YAZAN: BURCU ERBAŞ

2024 yılı Oscar ödüllerinde En İyi Film dalında aday olan Past Lives yani Başka Bir Hayatta filmini izlediyseniz In-Yun konseptine de aşinasınızdır. Kore kültüründe iki insanın bu hayattaki ilişkilerinin geçmiş yaşamlardaki etkileşimleri ile belirlendiği inanışı olan In-Yun, filmde de iki çocukluk arkadaşının yıllar sonra buluşmaları ve birbirlerine karşı karmaşık duygular hissetmeleri üzerine filmde yer alıyor. In-Yun aslında dünyadaki her kültürde rastlanabilen reenkarnasyon, ruh eşi, kader kavramlarını bize sorgulatıyor. Birbirlerinin hayatında olan kişilerin aslında birçok yaşamdır görünmez iplerle bağlı olduğunu, mevcut yaşamda bir araya gelemeseler bile bir başka yaşamda mutlaka beraber olacaklarını söylüyor. Eğer siz de daha önce bir kişi ile tanışmanızın kader olabileceğini, ruh eşinizi bulmuş olduğunuzu düşünmüş veya iki kişi arasında romantik olarak çelişkiye düştüyseniz, In-Yun inancı duygularınıza başka bir perspektiften yaklaşmanıza yardımcı olabilir.


In-Yun nedir?

Korece In-Yun, kader veya ilahi takdir anlamına geliyor. In-Yun’a göre hiçbir tanışma, karşılaşma hatta yolda yürürken yanlışlıkla birine çarpmak bile tesadüf değil. Şu anda bu hayatta bir kişiyle olan tüm etkileşimlerimiz geçmiş yaşamlarımızdaki ilişkilerimiz sebebiyle yaşanıyor. Aslında Kore kültüründeki In-Yun inancı evrenin bazı insanları hayatımıza bilerek soktuğunu, o kişilerin bizim yaşam yolculuğumuza yön vereceklerini söylüyor. Bu inancın kökenleri ise Budizm ve reenkarnasyondan geliyor.

Romantik ilişkilerde In-Yun ne anlama geliyor?

Genellikle romantik ilişkilerimizde kazançlarımızı ve kaybettiklerimizi anlamlandırmak için başvurulan In-Yun’a göre eğer bir ruh eşimiz varsa mutlaka bu hayattımızda onunla bir bağlantı kuruyoruz. Nitekim bu bağlantı her zaman uzun süre mutluluk getiren bir ilişki ile sonuçlanmıyor. Ya gelecek bir yaşamda ya da geçmişte bir arada olduğumuz “o kişi” ile bu yaşamda sadece tanışmış, 1-2 kere aynı ortamda buluşmuş veya sadece yolda birbirimize çarpmış da olabiliyoruz!
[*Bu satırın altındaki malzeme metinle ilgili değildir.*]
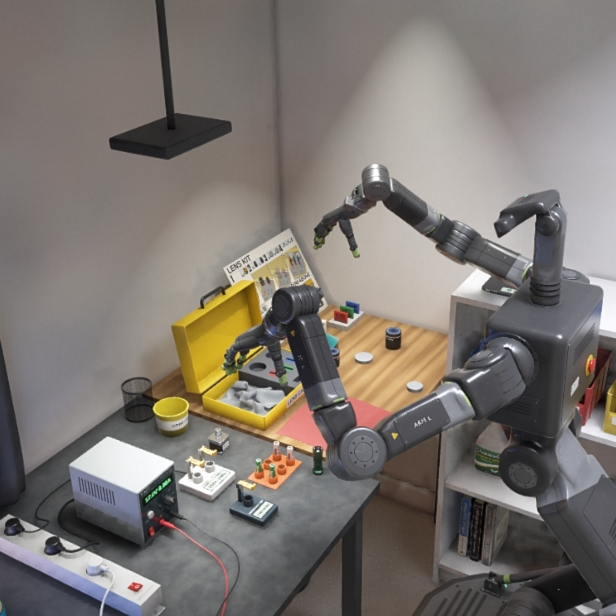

Kendi kültürümüzde de kader ve kısmet olarak iki farklı bağlamda açıkladığımız bu durum aslında hepimizin hayatında deneyimlediği “yaşayabileceğim vs. yaşadığım” çekişmesini ele alıyor. Bazen iki insanın, birbirlerinin ruh eşi olsalar dahi kaderlerinin kesişmesi, birbirleriyle beraber olacakları anlamına gelmiyor.

Bu nedenle evlilik gibi iki insanın hayatını önemli ölçüde birleştiren birlikteliklerin In-Yun katmanı da o denli yoğun oluyor. Hatta bir Kore söyleyişi şunu savunuyor: “İki insan birbiriyle evlenirse, bu aralarındaki 8.000 farklı geçmiş yaşamdan gelen 8.000 katman In-Yun sayesindedir.”

Bir kişi ile aramızda geçmiş yaşamlardan kalma yoğun bir bağ olup olmadığını anlamanınsa spiritüel rehberlere göre bazı işaretleri oluyor. Bunlar:

  • Aranızda tanıştığınız anda -romantik, platonik veya arkadaşsal- güçlü bir bağ oluştu. Diğer insanlarla olmadığı gibi bir anda iyi anlaşmaya, birbirinizi anlamaya başladınız.
  • Aranızdaki ilişkiliyi anlatmak için sıklıkla “Daha önceden hiç böyle hissetmemiştim.” diyorsunuz.
  • Fiziksel çekiminiz daha önceden hiç hissetmediğiniz kadar yoğun.
  • Size kendinizi rahat, güvende hatta sanki “evinizde” gibi hissettiriyor. Romantik veya değil, aranızdaki ilişki size kendinizi desteklenmiş, görülmüş, dinlemiş ve anlaşılmış hissettiriyor.

Hayatımıza giren insanlara görünmez iplerle bağlı mıyız? 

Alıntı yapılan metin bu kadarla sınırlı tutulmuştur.